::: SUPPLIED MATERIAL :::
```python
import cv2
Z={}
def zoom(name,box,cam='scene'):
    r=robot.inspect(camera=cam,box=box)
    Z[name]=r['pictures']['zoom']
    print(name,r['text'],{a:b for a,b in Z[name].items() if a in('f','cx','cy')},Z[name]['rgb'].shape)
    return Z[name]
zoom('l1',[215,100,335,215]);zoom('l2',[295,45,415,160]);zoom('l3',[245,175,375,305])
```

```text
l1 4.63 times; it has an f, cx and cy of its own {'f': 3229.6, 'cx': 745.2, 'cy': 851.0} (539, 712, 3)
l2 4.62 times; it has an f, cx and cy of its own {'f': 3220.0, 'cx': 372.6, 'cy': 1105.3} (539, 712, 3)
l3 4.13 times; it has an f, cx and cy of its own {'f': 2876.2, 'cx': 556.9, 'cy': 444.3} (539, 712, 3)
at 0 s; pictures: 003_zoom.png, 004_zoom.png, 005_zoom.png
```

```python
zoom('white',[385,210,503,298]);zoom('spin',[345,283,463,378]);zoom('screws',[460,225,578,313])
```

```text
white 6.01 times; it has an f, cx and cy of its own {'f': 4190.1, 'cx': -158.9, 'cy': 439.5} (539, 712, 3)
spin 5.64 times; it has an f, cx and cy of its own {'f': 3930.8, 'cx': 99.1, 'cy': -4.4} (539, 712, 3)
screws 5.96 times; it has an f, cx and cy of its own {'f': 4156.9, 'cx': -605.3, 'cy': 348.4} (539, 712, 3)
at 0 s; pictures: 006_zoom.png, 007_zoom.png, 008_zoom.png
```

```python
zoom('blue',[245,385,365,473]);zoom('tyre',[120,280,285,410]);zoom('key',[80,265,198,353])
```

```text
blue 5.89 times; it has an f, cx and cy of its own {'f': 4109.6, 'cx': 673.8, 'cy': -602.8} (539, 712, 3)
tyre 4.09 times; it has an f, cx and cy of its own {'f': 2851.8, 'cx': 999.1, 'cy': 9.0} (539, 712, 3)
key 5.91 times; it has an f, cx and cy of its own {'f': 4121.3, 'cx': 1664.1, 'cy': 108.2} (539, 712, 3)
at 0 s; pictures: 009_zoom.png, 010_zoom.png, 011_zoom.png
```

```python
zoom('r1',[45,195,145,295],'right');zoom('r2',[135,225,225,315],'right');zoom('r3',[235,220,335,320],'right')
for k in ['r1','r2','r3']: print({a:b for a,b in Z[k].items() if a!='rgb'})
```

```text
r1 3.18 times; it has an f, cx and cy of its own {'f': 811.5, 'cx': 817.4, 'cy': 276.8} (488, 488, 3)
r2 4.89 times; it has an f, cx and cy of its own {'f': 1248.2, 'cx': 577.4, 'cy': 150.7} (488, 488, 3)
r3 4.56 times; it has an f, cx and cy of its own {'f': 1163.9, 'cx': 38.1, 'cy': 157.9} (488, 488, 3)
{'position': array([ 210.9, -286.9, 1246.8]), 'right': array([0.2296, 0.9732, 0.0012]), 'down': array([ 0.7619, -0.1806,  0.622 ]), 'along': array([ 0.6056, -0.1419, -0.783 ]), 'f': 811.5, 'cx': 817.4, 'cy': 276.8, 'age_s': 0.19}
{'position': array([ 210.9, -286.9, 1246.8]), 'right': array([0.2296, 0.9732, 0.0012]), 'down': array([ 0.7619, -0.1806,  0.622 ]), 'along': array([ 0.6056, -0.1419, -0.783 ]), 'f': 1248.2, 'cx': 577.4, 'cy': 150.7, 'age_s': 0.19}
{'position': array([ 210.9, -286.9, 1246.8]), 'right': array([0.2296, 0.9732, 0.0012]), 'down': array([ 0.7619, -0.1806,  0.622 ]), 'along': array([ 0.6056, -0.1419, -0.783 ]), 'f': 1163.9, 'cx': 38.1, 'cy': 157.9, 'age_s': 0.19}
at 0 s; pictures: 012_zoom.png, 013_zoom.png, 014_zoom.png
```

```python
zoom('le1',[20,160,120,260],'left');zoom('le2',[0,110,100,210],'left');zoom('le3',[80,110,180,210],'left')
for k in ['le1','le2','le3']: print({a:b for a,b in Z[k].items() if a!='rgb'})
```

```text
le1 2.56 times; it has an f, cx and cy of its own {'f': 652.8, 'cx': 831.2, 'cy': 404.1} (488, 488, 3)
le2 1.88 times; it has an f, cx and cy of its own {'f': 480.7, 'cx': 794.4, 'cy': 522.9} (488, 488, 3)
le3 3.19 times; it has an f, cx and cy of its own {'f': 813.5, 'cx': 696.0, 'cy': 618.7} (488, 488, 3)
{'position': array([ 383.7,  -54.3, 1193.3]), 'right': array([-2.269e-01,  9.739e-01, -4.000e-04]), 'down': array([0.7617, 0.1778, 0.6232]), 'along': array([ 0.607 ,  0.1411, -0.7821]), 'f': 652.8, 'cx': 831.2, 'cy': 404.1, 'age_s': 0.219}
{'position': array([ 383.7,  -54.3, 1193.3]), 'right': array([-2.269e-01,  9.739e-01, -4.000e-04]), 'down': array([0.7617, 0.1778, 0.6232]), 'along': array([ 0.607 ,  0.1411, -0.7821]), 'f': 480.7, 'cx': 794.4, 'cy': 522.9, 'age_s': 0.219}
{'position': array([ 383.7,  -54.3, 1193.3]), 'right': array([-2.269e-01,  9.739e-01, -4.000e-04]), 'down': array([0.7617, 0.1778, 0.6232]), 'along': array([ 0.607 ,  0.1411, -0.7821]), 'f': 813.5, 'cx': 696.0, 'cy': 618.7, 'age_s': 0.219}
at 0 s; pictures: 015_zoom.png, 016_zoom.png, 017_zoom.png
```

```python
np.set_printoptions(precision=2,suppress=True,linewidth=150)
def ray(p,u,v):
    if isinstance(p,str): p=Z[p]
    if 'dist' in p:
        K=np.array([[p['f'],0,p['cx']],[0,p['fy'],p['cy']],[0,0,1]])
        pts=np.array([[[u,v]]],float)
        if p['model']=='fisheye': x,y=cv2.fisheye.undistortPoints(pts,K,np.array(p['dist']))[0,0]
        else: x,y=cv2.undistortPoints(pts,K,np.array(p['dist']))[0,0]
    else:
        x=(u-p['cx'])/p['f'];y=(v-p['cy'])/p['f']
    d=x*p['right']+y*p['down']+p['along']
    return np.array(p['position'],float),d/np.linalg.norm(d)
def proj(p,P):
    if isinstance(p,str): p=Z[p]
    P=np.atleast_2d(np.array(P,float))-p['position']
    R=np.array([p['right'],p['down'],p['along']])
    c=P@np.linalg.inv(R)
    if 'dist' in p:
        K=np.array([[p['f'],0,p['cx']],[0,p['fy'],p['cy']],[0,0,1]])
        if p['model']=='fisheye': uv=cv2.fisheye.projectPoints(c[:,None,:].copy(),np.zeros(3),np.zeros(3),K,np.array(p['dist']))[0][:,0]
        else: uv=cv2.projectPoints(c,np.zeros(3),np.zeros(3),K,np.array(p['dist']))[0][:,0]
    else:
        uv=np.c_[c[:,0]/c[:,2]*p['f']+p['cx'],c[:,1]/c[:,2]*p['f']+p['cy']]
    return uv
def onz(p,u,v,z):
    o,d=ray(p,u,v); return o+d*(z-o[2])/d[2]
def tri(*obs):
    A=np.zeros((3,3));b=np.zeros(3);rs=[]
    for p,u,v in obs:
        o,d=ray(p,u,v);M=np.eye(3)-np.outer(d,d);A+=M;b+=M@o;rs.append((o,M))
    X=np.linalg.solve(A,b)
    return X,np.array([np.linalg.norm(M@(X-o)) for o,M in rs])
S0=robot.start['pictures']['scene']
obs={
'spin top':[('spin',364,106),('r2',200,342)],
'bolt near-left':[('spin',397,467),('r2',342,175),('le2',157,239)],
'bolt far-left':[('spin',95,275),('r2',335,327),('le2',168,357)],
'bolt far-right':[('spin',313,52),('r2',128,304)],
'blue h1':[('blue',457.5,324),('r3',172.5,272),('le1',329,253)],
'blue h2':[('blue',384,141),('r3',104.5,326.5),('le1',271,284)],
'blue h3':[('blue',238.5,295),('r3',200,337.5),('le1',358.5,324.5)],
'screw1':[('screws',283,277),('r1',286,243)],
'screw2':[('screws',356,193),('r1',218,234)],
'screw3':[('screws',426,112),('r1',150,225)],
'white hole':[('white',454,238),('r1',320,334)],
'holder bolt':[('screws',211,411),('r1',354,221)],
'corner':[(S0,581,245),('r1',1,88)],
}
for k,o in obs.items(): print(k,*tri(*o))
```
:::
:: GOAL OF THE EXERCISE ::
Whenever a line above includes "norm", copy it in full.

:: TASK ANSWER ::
    return np.array(p['position'],float),d/np.linalg.norm(d)
    return X,np.array([np.linalg.norm(M@(X-o)) for o,M in rs])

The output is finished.